Don’t know about Akkadians but do know that Phoenicians became Carthagians so sounds to me like this anti-semite deal includes a pretty broad spectrum…and doubt that many Jews in the USA are actually Semites…

You are the enemy…because like Paul Krugman you’re basically an American…and shares a heritage with James Longstreet, Chief Joseph, Juarez, General Vallejo, Jane Fonda, William Tecumseh Sherman, Lady Gaga, Whitney Houston, Nelson Rockefeller, Brian Wilson, Chuck Berry, 2Pac, Thomas Jefferson, Sally Hemmings…

Damn site more interesting than talking about some tall tales from ancient Sumeria or Egypt that some scribe in Babylon borrowed….

yeah, I think you are the enemy…congratulations…

Te absolvo, Pinchas (the proto-zealot). You were set up and outnumbered :-)
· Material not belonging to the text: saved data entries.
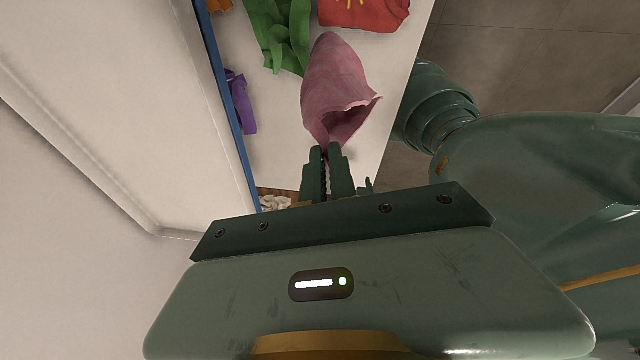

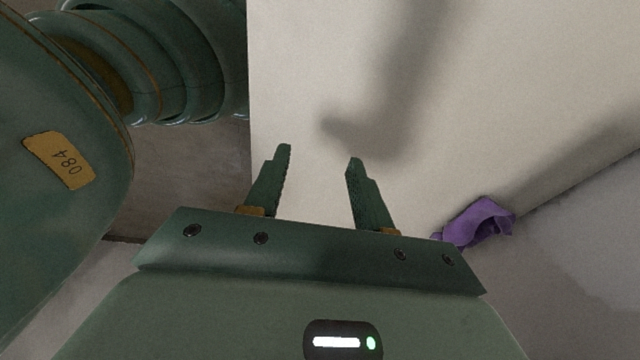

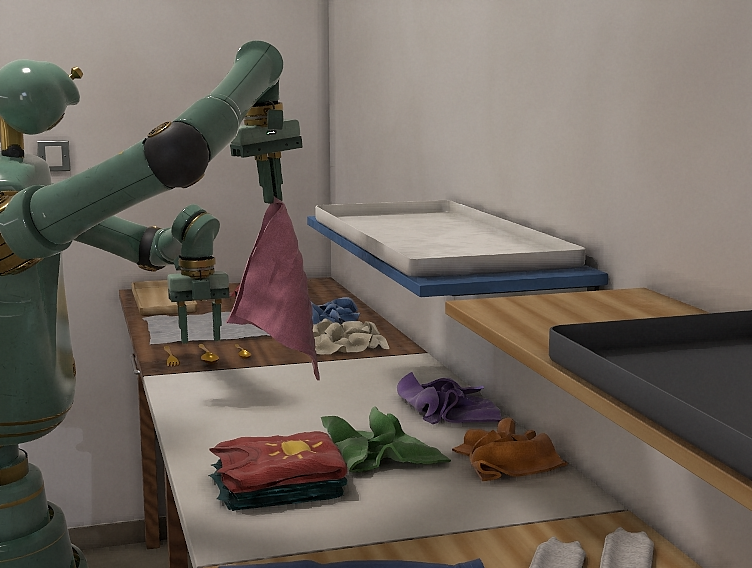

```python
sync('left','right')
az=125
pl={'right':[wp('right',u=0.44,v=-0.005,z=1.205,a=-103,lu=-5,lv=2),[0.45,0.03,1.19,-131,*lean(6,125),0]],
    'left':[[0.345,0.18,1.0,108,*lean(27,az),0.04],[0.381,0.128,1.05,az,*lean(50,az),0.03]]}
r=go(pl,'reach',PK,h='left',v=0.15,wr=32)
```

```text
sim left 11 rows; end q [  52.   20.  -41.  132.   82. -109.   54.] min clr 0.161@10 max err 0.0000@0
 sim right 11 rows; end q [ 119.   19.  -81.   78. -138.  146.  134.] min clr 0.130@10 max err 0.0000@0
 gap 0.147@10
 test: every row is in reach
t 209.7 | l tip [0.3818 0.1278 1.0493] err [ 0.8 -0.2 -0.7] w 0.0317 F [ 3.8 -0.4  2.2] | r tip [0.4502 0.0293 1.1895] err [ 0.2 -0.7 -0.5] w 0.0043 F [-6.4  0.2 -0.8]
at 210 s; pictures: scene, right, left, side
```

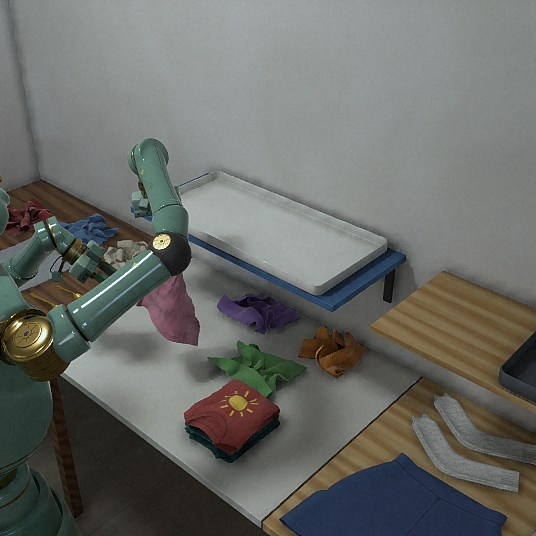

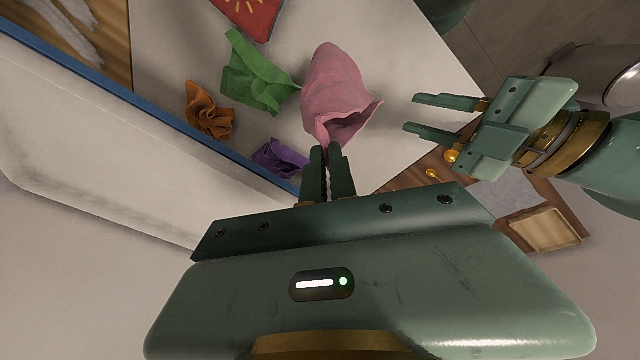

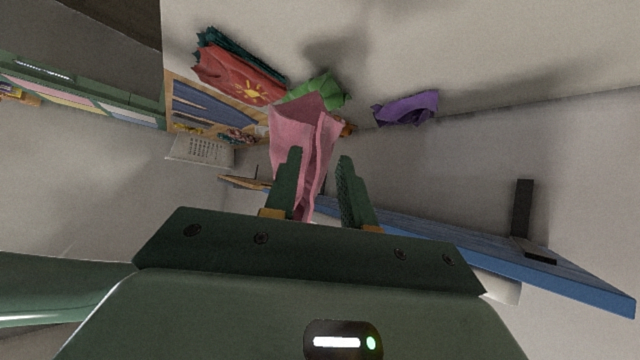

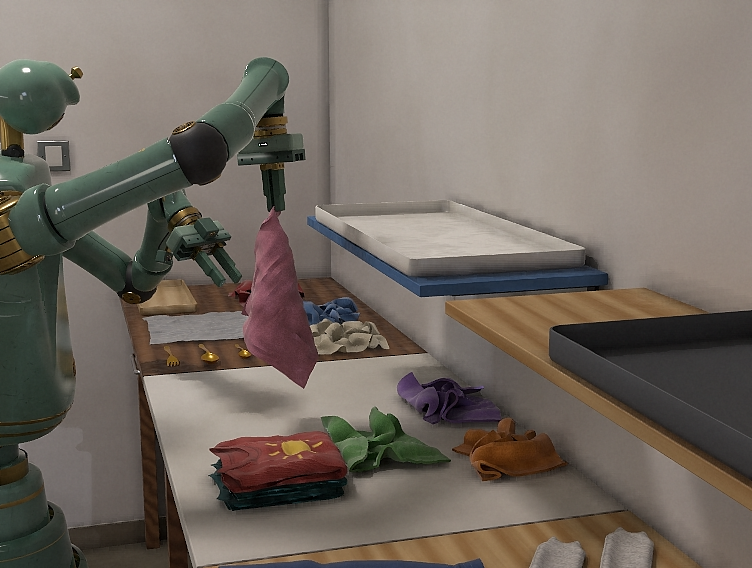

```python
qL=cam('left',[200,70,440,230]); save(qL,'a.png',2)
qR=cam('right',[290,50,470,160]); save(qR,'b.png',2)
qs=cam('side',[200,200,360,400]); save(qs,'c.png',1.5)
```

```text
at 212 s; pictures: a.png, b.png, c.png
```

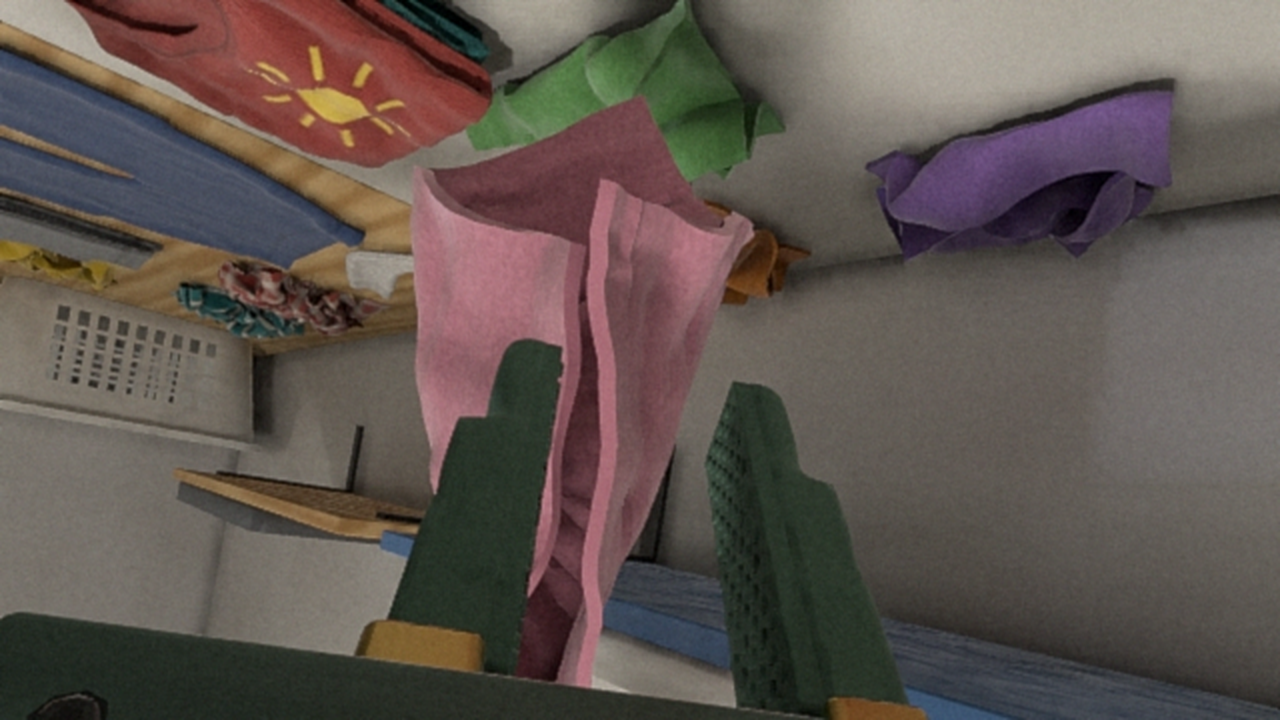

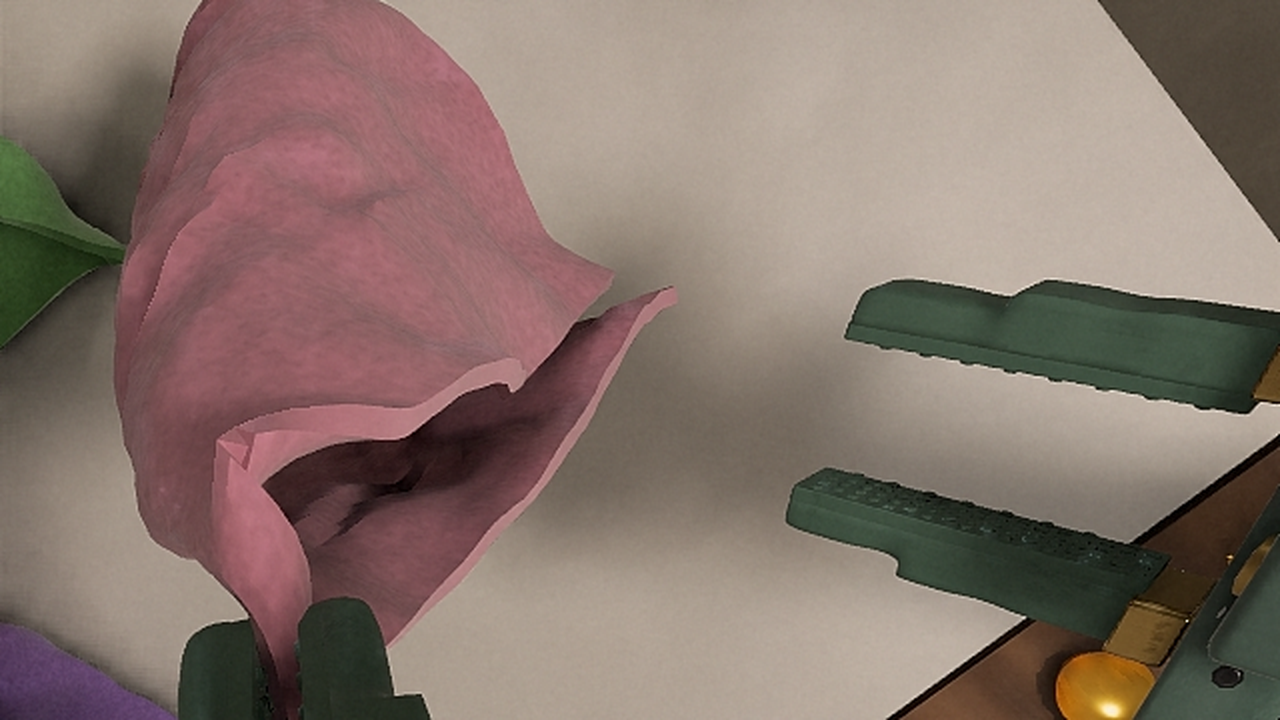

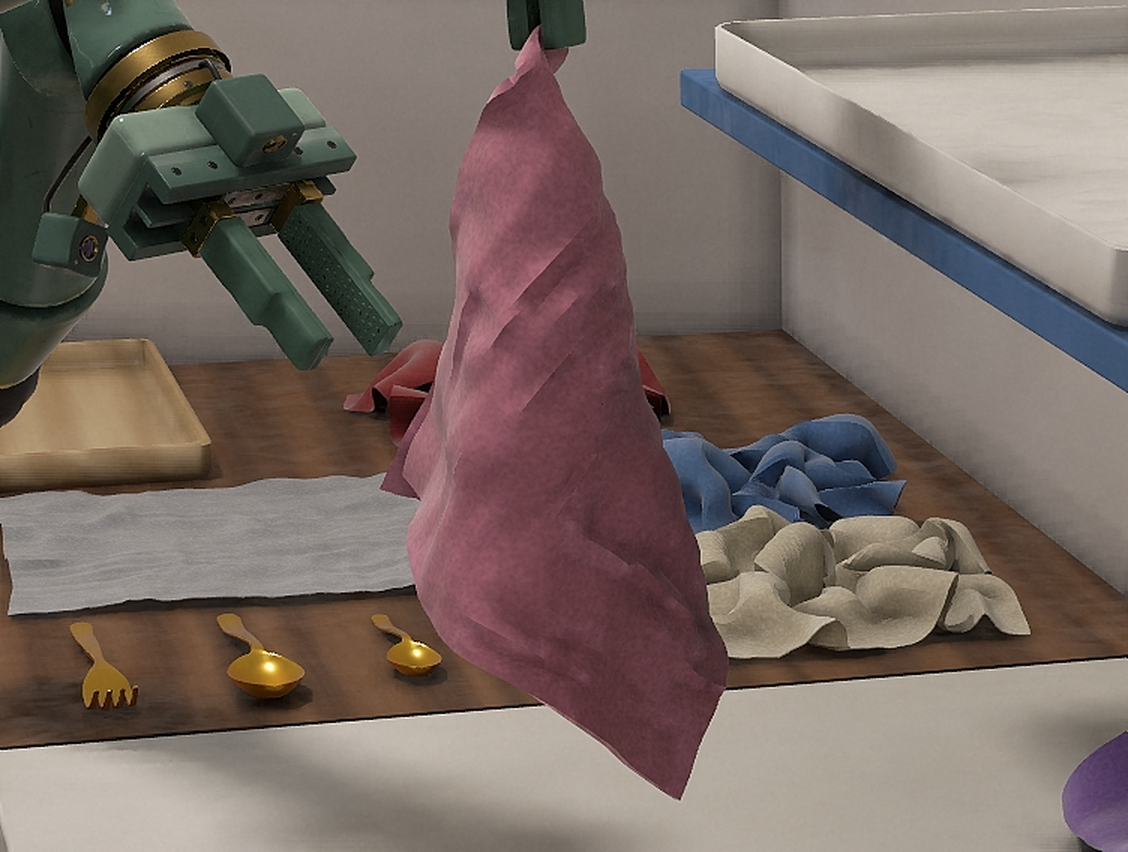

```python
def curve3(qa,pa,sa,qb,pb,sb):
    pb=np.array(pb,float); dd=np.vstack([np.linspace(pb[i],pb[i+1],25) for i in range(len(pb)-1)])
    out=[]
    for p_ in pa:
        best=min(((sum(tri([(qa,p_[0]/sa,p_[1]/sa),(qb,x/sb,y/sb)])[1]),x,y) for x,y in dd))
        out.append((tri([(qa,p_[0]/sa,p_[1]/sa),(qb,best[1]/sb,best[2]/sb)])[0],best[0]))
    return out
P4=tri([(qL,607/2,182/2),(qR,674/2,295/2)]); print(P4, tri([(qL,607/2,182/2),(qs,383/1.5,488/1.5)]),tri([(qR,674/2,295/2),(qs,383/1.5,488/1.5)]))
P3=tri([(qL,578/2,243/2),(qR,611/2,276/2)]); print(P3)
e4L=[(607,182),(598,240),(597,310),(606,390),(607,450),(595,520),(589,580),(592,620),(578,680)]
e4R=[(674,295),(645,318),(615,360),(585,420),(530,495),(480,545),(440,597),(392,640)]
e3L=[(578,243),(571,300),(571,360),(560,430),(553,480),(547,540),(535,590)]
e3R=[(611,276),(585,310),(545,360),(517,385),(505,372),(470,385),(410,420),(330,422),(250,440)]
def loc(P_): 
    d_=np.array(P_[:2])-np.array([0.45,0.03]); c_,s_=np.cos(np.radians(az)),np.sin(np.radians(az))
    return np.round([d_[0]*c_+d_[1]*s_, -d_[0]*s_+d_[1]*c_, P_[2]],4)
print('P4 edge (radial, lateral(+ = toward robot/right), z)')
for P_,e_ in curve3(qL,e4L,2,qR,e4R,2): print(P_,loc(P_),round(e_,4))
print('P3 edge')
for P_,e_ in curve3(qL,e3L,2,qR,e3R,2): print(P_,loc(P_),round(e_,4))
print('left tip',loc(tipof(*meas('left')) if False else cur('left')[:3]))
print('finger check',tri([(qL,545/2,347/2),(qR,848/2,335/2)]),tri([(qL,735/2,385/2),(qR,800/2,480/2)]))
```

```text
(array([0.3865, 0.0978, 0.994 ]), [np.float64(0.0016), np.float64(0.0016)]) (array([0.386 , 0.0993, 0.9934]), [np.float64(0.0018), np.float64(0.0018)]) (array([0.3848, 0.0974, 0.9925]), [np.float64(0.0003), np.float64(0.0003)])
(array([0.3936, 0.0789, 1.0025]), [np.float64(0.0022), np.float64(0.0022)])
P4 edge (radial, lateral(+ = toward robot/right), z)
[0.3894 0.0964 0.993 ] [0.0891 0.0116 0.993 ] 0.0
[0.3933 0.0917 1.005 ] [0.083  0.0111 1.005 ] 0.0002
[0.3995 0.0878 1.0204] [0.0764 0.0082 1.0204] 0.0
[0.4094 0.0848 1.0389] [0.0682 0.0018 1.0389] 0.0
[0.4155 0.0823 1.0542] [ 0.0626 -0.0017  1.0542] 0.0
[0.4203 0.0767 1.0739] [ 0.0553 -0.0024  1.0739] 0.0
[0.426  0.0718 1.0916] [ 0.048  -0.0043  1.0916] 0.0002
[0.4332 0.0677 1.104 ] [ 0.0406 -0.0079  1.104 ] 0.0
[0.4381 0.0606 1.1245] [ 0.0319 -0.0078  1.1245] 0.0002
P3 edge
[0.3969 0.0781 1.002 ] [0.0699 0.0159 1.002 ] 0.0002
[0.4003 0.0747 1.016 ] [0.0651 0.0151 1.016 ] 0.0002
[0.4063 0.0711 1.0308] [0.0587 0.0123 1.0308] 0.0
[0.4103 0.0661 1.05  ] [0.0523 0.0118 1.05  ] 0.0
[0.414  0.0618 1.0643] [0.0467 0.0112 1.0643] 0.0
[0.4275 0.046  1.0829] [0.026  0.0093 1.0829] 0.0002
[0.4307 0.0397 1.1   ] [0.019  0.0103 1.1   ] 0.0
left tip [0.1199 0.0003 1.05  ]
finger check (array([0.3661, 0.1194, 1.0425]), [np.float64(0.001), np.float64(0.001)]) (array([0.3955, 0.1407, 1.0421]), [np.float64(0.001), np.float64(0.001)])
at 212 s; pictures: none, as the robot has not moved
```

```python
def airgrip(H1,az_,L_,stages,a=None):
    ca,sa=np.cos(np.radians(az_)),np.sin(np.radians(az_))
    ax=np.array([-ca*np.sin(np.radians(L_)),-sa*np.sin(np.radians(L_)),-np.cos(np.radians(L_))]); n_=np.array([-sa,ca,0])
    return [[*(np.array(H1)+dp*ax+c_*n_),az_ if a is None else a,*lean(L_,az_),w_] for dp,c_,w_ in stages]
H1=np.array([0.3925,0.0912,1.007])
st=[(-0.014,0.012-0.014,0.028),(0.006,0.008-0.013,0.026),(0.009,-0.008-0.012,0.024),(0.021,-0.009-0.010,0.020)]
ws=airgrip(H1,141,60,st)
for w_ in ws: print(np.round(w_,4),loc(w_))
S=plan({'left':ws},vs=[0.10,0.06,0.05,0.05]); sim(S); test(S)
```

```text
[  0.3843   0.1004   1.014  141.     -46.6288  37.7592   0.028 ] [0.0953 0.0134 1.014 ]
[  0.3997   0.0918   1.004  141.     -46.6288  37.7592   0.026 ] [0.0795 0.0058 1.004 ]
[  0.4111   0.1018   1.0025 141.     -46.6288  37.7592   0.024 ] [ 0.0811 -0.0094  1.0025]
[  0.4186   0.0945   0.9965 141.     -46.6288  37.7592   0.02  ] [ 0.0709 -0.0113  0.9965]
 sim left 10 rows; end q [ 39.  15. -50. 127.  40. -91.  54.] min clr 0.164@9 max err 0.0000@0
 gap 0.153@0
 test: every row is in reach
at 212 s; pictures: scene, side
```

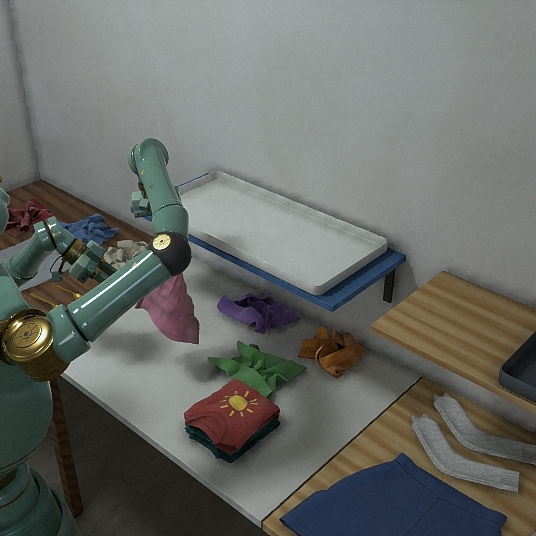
this is another of your bests phil. it gives me a very creepy feeling reading it. it requires layers of lies and denials to believe some of the stuff they are saying, like the jews bought all the land. of course they didn’t. even israel’s supreme court understands this. the idea jews bought the land around nablus back in the day and therefore still own it now is simply fabulous, tho not in a good way. but it does inform how just this week netanyahu can throw together a ‘special ministerial committee’ and presto, declare palestinian land theirs. just like that. i mean, it’s crazy.

the entire setting tho sounds so very intoxicating and intimate but psychologically devastating, manipulating and almost cult like. breathe.

“Shmully said that I was wrong about the occupation. That land was bought by Jews. It belonged to us. Abraham had paid for the deed to the land around Shechem (Nablus). It’s in the Bible. All of the Israel is the Jews’.”

This is the heart of the problem. When the Zionists recognize the error in this, recant and beg forgiveness for their actions which this belief brought, there can be peace.

You were outnumbered by your genteel friends of Israel. If they believe that Palestinians sold the land to Jews that would be red flag number one for an exit strategy.

The football team was the table of Elizier, and the other team (j-street) did nothing. And you watched them use devices to stretch over and make that goal, rhetorical tricks employed at the dinner. They scored points as you drank and watched this spectacle.

The next time you’re feeling guilty in the company of smart and kind strangers, think about the Palestinians who are harmed and brutalized every day by this great thing called Israel. The hosts were attempting to deprogram you.

If Goldstone would reconsider his report after a night with this pleasant company, would this be the January of this year, when the comments policy began to change here? I wonder…You should have saved this one story for Halloween.